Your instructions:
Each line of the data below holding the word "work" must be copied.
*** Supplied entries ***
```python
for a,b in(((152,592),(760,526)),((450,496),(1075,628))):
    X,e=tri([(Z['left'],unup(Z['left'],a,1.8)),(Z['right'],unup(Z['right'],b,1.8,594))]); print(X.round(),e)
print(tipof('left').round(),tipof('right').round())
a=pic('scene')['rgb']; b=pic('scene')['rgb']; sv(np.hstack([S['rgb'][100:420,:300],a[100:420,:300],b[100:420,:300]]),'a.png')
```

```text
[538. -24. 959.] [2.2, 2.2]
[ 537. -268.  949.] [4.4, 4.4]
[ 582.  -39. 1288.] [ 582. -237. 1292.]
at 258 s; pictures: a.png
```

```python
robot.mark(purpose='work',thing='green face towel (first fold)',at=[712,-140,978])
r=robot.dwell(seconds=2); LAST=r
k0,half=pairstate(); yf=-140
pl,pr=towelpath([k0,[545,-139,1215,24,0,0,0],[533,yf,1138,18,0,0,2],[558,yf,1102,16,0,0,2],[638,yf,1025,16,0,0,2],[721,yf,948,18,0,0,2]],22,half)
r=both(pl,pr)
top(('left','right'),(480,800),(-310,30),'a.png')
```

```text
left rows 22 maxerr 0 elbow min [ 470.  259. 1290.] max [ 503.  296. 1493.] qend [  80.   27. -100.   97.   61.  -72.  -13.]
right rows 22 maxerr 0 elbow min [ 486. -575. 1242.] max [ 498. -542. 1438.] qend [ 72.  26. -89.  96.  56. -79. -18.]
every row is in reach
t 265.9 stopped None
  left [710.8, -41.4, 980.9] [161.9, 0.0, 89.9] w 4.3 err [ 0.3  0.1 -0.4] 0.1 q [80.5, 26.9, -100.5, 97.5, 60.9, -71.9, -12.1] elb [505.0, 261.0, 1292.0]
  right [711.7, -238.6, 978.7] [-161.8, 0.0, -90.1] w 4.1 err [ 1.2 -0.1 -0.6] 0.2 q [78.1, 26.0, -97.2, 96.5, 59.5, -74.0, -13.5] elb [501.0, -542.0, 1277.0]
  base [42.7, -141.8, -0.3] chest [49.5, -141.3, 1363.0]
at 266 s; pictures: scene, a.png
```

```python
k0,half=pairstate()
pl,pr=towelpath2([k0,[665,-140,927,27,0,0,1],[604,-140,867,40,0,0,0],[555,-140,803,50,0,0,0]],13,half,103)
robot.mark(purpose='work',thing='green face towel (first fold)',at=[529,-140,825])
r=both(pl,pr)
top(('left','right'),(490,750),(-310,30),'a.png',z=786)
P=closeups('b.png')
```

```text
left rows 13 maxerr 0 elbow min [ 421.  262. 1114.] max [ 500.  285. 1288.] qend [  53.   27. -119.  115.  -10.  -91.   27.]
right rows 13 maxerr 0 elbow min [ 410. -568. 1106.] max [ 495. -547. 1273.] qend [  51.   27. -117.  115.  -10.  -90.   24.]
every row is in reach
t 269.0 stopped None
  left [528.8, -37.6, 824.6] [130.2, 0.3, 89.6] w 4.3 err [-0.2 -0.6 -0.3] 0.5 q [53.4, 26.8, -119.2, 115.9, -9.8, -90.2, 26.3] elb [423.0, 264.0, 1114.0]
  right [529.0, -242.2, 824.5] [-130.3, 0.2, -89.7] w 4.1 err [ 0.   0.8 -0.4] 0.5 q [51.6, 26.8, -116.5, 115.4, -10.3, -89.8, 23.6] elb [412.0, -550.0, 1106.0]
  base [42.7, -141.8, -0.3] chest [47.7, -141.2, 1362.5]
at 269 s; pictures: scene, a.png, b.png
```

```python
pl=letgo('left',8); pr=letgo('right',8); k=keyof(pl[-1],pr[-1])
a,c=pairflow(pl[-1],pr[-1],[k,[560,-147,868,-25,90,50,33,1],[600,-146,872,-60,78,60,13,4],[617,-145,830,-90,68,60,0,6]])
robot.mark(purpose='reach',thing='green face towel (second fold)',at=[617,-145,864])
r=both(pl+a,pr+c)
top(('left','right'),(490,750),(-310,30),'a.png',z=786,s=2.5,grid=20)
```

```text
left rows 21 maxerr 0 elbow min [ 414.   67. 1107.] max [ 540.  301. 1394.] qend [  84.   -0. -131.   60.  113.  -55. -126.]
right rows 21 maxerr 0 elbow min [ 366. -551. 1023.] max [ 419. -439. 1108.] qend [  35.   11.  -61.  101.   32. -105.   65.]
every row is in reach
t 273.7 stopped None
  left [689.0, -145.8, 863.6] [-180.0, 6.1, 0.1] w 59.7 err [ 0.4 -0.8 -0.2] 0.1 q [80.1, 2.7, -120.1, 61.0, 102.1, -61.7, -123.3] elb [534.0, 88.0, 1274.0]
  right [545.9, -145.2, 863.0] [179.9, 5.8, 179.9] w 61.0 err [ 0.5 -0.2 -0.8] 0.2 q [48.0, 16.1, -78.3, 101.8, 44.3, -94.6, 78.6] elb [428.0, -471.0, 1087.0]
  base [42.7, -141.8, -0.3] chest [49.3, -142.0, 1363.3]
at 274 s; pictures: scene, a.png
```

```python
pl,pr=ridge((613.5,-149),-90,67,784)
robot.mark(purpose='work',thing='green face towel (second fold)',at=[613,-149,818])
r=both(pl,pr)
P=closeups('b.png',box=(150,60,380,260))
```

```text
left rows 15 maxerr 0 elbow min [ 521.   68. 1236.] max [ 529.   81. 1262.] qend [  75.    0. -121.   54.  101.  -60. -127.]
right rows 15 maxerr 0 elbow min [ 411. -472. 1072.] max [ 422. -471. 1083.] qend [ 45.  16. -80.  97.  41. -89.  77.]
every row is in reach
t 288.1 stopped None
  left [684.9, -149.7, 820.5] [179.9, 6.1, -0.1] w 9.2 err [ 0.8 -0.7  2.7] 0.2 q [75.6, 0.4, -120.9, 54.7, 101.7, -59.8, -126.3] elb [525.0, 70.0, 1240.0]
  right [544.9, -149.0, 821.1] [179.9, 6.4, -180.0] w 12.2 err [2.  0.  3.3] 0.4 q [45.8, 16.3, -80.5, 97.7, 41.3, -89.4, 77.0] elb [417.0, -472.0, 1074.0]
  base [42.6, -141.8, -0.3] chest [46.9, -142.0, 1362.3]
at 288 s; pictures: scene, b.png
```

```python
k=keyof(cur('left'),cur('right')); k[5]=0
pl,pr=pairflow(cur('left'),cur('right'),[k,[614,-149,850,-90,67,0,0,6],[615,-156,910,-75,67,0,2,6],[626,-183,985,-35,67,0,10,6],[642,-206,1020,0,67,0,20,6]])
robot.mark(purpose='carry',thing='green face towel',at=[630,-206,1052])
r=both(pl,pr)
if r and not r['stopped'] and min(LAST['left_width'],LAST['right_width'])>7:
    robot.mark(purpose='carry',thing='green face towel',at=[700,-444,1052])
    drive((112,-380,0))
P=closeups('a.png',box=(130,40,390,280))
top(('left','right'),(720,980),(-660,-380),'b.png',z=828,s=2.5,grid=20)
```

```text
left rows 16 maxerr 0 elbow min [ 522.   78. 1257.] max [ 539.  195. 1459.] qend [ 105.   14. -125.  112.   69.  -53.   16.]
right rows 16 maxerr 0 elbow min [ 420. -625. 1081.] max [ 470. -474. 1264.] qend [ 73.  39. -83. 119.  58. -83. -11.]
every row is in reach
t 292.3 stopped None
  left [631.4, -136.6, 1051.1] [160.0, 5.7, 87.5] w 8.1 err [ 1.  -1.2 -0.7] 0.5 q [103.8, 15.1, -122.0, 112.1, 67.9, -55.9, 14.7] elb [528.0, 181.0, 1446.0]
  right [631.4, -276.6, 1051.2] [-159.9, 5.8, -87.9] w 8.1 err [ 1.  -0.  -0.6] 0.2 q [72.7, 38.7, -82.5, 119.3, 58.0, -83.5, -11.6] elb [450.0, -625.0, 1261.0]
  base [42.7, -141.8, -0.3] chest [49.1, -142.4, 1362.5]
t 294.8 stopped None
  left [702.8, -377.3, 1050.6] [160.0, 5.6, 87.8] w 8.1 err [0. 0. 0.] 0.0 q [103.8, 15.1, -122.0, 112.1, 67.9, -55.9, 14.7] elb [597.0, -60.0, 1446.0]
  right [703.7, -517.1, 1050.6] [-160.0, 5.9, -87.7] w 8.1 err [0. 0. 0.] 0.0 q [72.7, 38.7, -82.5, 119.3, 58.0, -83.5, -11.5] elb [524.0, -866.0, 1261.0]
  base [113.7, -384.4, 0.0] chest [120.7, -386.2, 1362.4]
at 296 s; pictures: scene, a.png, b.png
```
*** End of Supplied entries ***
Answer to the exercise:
robot.mark(purpose='work',thing='green face towel (first fold)',at=[712,-140,978])
robot.mark(purpose='work',thing='green face towel (first fold)',at=[529,-140,825])
robot.mark(purpose='work',thing='green face towel (second fold)',at=[613,-149,818])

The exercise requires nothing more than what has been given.